Now fix $r\in\mathbb Z$. I claim there are constant $c_r,d_r$ such that
$$
|X_n\cap(r+z\mathbb Z)|\leq c_r+d_r\log(n).
$$
If $|X\cap(r+z\mathbb Z)|\leq1$ this is clear, so suppose we have distinct $a,b\in X\cap(r+z\mathbb Z)$. We may suppose $b=a+kz=g^l(a)$ for some $l>0$ and $k\neq0$. Also $a=g^t(0)$ for some $t\geq0$. First suppose $k>0$. By (5),
$$
g^{s(m,k)l}(a)=a+mkz
$$
for $m\geq0$. Suppose $c\in X_n\cap(r+z\mathbb Z)$. Then $c=f^u(0)=a+vz$ where $0\leq u<n$ and $v\in\mathbb Z$. Pick $m$ such that $mk>v$ and $s(m,k)l+t>u$. We have
$$
g^{s(m,k)l}(a)=a+mkz=g^{s(m,k)l+t-u}(a+vz).
$$
Now the Lemma implies
$$
\frac{s(m,k)l+t-u}{s(m,k)l}=\frac{1-1/2^{mk-v}}{1-1/2^{mk}}.
$$
Simplifying, $u=t+l(2^v-1)/(2^k-1)$. Now either $u<t$ or
$$
0\leq v<\log_2(1+n(2^k-1)/l).
$$
The result follows.

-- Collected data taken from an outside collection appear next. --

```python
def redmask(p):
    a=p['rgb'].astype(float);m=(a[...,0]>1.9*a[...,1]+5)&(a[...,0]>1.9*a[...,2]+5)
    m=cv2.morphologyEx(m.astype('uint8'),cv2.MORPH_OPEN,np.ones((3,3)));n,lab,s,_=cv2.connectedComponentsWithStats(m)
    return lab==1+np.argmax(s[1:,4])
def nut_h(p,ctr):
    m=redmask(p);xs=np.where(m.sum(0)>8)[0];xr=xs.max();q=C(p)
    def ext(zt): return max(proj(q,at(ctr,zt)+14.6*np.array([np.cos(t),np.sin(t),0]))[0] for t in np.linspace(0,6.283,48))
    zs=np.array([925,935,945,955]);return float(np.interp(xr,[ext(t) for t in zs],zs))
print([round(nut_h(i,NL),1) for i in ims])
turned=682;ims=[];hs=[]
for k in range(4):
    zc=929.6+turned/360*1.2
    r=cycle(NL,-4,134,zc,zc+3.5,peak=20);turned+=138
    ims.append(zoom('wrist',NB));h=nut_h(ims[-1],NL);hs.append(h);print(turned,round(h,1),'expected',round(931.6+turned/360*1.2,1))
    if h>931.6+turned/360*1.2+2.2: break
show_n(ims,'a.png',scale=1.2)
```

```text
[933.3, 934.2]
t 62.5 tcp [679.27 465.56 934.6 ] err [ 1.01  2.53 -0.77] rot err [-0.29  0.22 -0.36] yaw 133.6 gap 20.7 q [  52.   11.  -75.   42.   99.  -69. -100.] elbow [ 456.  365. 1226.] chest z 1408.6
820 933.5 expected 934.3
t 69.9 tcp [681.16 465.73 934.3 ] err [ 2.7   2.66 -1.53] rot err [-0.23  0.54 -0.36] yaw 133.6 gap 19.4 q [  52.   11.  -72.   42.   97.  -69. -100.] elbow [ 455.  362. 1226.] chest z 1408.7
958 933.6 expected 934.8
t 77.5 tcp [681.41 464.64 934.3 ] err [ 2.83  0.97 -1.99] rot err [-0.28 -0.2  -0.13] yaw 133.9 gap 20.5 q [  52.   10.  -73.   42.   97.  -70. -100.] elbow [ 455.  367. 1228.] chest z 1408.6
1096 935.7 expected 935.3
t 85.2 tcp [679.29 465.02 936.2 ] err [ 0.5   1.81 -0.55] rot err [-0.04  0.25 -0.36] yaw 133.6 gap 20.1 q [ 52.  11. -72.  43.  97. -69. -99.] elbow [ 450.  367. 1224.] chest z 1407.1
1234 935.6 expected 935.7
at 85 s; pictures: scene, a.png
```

The case $k<0$ follows similarly from (5') and the second condition of the Lemma.
Finally we have
$$
n=|X_n|=\sum_{r=0}^{|z|-1}|X_n\cap(r+z\mathbb Z)|
\leq\left(\sum_{r=0}^{|z|-1}c_r\right)+
\left(\sum_{r=0}^{|z|-1}d_r\right)\log n
$$
for all $n$, giving a contradiction. Thus $z=g(0)=0$.
Now (4) gives $g^2=g$. Let $I=\mathrm{im}\,g$, so $g(a)=a$ for $a\in I$. Put $(a,b)=(g(c),d+g(c))$ in (2') to obtain
$$
g(c)+g(d)=g(g(c)+g(d))
$$
for all $c,d$. Thus $I$ is closed under addition. Also $0\in I$ since $g(0)=0$. Finally (1') implies $g(1)=1+g(-1)$, so $I\neq\{0\}$. Note that (1') implies $a\in I$ iff $g(-a)=0$.
Putting $(a,b)=(c-d,c)$ in (2'), we have
$$
(6):\;c,d\in I\Rightarrow c-g(c-d)\in I
$$
Suppose $a,-b\in I$ where $a,b>0$. Using closure under addition, $ab,-ab\in I$, so (1') gives $ab=g(ab)=ab+g(-ab)=0$, a contradiction. Thus $I$ is containined in $\mathbb Z_{\geq0}$ or $\mathbb Z_{\leq0}$. Replacing $g(a)$ by $-g(-a)$ if necessary, we may suppose the former.
Let $p>0$ be the smallest positive element in $I$. Suppose $p>1$. Again by (1'), we cannot have $I\subseteq p\mathbb Z$. Pick $a\in I\setminus p\mathbb Z$ minimal, so $a-p\notin I$. Then $g(p-a)\neq 0$, so $g(p-a)\geq p$. On the other hand, (6) gives $a-g(a-p)\in I$, so $g(a-p)\leq a$. Now (1') gives $g(a-p)=a$.
Using closure under addition, $pa-a=(p-1)a\in I$. Pick $l$ minimal such that $b=(l+1)p-a\in I$. Then $b\geq0$ implies $l\geq0$. Now (6) gives
$$
lp-g(lp-b)\in I.
$$
But $g(lp-b)=g(a-p)=a$, so $lp-a\in I$. This contradicts the minimality of $l$.
Therefore $p=1$. By closure under addition, $I=\mathbb Z_{\geq0}$. Hence $g(a)=a$ for $a\geq0$ and $g(a)=0$ for $a<0$.